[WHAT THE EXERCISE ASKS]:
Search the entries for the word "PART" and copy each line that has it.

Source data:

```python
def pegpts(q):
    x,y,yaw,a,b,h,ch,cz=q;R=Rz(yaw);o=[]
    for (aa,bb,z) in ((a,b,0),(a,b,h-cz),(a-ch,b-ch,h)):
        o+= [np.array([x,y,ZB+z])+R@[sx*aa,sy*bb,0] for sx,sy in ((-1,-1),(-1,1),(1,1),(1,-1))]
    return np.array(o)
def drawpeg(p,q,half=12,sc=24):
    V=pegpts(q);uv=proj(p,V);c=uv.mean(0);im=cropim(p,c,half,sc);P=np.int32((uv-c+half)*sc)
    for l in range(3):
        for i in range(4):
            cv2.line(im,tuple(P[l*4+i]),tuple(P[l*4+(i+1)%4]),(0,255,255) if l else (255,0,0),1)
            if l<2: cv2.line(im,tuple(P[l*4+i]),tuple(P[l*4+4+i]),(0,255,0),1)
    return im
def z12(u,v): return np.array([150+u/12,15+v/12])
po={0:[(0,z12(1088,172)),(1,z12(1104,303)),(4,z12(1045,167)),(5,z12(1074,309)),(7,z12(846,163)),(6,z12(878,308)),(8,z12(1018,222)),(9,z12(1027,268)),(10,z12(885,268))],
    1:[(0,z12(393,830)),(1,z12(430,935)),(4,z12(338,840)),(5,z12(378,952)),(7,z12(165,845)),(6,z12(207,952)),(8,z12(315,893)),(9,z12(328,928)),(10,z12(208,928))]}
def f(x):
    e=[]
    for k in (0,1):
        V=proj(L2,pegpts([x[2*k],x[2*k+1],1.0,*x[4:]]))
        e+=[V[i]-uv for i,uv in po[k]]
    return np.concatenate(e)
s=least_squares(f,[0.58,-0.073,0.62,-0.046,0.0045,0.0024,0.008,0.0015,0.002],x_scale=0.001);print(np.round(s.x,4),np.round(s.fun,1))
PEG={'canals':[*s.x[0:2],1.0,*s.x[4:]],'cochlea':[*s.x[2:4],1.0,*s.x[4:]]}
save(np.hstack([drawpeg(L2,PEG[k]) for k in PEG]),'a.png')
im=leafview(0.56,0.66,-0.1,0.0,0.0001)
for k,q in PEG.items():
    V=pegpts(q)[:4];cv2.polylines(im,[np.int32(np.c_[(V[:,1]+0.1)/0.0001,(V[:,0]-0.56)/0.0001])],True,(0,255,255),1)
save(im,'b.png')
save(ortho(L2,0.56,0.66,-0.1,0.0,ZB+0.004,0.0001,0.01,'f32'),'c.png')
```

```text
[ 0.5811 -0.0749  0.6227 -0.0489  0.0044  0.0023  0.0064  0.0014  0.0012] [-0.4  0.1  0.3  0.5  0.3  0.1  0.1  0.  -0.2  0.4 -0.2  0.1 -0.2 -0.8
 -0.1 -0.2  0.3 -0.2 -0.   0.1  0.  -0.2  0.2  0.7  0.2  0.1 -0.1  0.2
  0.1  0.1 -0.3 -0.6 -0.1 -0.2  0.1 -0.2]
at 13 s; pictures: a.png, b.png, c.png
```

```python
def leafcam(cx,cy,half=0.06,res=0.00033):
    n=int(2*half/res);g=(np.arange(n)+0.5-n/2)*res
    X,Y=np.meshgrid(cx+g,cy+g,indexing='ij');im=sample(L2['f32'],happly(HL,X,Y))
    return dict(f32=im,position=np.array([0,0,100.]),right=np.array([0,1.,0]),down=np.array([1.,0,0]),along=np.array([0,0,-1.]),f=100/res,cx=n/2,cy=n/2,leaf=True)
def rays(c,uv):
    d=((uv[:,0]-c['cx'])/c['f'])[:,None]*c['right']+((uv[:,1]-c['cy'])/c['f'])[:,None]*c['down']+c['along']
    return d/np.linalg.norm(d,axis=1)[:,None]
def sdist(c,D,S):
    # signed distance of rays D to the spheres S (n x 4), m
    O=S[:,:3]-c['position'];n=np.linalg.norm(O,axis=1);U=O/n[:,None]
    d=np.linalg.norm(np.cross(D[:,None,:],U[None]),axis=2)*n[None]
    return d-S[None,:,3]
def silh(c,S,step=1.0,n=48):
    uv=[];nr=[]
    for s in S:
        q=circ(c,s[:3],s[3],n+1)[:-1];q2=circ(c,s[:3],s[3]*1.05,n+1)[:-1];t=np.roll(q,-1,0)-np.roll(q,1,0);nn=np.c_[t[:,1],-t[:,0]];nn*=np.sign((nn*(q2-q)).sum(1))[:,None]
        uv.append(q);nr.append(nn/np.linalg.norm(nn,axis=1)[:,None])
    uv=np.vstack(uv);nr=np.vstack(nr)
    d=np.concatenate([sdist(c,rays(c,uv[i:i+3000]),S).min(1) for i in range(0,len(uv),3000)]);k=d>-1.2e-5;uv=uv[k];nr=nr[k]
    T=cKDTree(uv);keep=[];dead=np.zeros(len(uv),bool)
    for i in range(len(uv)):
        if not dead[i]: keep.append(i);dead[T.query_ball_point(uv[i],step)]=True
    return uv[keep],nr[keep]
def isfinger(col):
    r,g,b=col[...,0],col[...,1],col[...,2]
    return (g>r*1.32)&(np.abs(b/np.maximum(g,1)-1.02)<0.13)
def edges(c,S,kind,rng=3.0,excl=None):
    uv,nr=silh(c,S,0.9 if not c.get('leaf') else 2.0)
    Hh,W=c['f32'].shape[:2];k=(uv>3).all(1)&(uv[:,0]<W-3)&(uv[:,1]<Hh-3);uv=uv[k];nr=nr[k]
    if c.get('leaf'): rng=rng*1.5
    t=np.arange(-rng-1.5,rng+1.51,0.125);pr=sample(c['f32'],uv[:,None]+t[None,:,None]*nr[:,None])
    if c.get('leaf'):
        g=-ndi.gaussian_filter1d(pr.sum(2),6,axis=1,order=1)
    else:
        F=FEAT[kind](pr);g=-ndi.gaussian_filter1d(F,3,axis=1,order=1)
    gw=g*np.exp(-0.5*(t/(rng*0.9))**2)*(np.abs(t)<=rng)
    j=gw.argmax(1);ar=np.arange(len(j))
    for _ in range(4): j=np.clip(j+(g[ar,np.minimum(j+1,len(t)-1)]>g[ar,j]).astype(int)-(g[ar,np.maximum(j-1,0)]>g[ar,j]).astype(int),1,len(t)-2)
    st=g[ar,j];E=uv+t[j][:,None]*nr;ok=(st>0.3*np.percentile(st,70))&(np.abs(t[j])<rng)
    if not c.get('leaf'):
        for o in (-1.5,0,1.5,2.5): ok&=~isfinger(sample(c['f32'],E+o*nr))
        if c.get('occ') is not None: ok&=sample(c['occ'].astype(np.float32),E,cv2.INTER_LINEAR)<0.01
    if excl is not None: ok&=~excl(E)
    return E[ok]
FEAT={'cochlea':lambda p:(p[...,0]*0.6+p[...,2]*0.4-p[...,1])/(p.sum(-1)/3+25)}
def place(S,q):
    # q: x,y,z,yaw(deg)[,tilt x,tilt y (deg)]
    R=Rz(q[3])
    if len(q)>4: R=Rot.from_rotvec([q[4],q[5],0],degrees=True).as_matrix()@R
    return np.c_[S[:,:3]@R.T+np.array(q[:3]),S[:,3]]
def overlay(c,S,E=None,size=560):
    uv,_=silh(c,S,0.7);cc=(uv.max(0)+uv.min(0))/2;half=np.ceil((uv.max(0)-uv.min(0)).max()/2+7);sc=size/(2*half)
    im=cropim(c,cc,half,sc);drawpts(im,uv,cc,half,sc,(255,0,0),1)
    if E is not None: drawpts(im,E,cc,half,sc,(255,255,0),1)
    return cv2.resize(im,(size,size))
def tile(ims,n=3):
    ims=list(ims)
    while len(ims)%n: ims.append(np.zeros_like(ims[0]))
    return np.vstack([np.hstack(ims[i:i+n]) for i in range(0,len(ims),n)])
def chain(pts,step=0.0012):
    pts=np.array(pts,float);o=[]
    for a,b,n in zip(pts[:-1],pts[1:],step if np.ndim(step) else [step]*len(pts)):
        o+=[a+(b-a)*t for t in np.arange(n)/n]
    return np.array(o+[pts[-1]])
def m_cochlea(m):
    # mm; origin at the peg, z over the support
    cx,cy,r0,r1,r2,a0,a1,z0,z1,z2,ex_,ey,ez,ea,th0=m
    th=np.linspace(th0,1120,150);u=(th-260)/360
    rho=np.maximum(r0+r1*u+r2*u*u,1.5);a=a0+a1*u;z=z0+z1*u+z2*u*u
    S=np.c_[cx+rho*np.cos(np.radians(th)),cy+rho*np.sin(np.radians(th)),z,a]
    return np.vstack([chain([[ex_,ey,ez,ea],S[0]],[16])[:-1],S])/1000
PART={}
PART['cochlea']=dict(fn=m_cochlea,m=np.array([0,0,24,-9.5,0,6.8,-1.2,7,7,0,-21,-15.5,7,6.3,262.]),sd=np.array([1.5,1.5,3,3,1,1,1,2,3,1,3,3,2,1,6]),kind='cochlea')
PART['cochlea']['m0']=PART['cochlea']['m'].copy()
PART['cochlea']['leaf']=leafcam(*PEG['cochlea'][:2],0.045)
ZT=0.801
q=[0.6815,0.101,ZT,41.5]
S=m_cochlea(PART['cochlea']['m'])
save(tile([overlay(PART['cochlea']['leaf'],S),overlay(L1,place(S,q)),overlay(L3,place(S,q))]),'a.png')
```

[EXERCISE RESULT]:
PART={}
PART['cochlea']=dict(fn=m_cochlea,m=np.array([0,0,24,-9.5,0,6.8,-1.2,7,7,0,-21,-15.5,7,6.3,262.]),sd=np.array([1.5,1.5,3,3,1,1,1,2,3,1,3,3,2,1,6]),kind='cochlea')
PART['cochlea']['m0']=PART['cochlea']['m'].copy()
PART['cochlea']['leaf']=leafcam(*PEG['cochlea'][:2],0.045)
S=m_cochlea(PART['cochlea']['m'])
save(tile([overlay(PART['cochlea']['leaf'],S),overlay(L1,place(S,q)),overlay(L3,place(S,q))]),'a.png')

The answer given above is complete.